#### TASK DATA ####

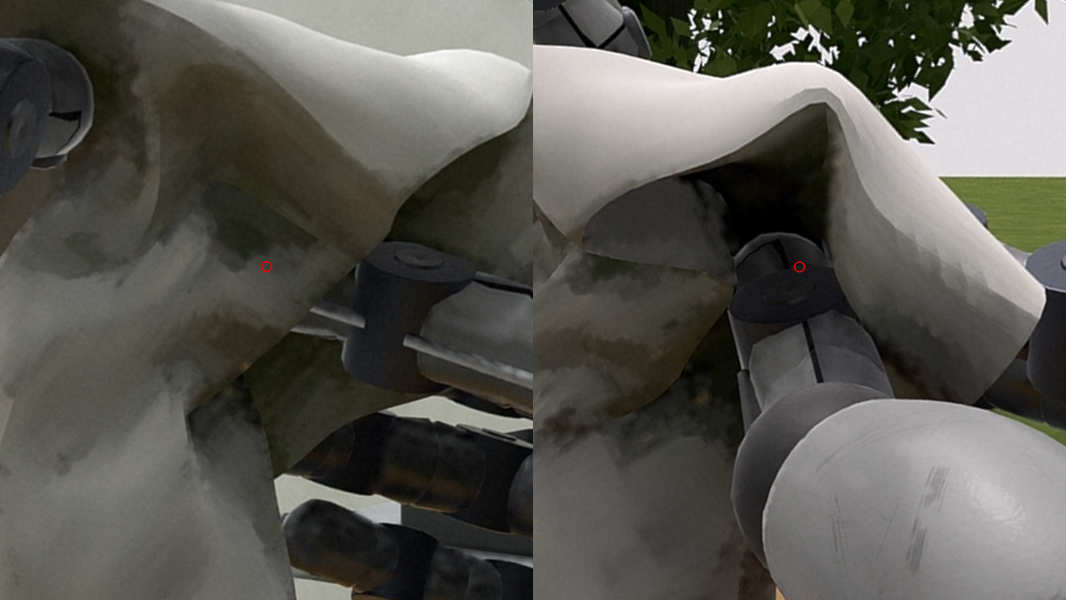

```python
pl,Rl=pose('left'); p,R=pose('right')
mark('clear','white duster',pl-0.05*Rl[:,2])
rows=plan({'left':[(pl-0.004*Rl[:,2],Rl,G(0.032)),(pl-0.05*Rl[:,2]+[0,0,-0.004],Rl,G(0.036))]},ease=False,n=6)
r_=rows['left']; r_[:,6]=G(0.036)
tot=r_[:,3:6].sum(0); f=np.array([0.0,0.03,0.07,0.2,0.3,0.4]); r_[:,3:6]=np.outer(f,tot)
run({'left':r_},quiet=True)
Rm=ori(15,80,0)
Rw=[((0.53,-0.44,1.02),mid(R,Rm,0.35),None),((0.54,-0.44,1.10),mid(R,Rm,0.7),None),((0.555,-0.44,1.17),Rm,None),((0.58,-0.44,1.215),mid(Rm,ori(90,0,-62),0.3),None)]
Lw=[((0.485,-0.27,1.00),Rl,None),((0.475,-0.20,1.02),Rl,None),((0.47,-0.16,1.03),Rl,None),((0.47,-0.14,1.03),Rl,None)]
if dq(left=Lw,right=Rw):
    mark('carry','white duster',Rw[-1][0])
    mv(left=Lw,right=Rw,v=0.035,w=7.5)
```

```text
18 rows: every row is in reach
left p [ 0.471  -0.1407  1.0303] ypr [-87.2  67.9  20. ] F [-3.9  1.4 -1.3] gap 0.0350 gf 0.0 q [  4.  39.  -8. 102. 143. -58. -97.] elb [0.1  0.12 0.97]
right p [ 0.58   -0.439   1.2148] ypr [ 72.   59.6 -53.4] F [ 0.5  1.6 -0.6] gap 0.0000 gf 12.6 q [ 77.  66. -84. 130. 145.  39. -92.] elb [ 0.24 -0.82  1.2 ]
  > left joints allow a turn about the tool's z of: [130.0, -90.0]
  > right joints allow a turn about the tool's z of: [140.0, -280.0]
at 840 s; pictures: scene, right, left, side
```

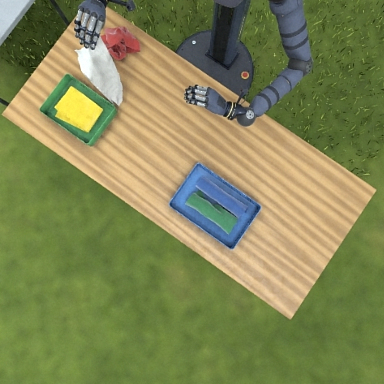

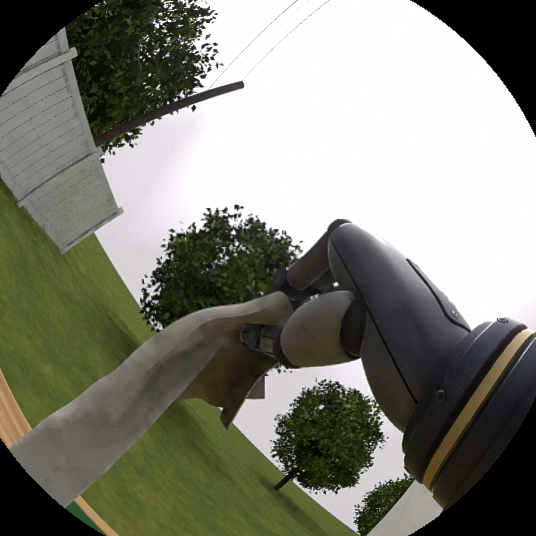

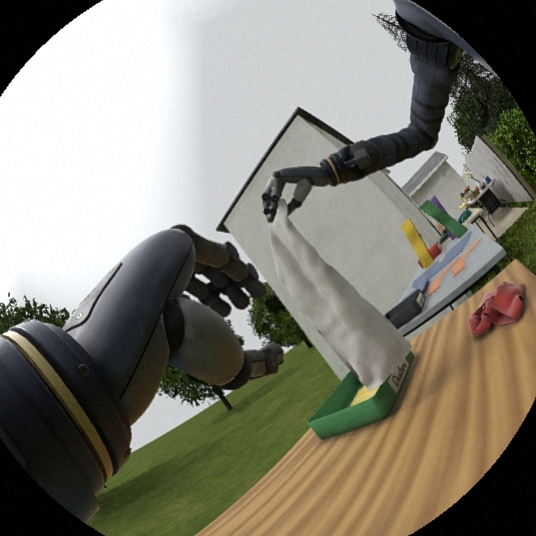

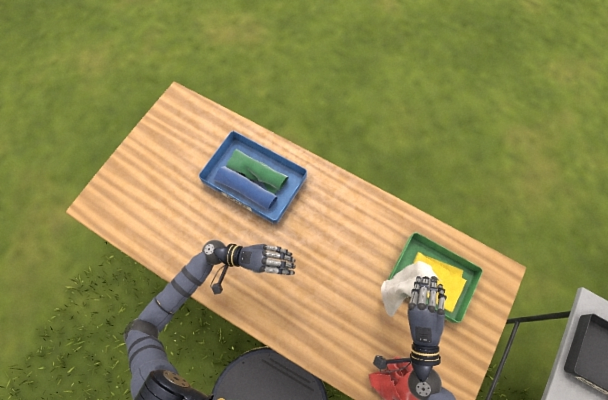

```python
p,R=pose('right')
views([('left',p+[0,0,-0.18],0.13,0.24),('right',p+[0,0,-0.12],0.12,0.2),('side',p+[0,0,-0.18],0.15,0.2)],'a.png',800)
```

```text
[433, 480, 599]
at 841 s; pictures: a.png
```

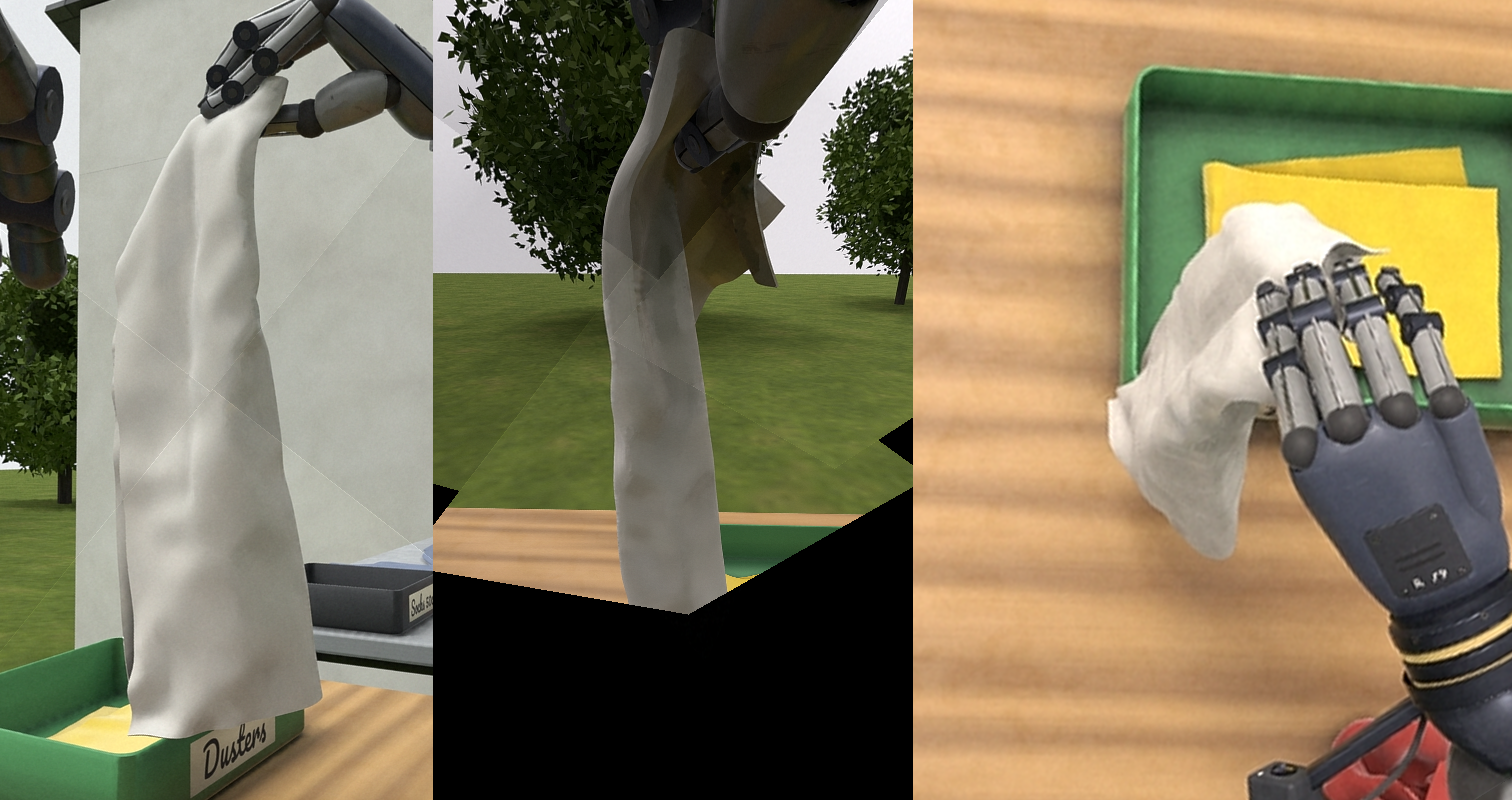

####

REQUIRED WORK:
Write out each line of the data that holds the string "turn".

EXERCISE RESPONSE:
  > left joints allow a turn about the tool's z of: [130.0, -90.0]
  > right joints allow a turn about the tool's z of: [140.0, -280.0]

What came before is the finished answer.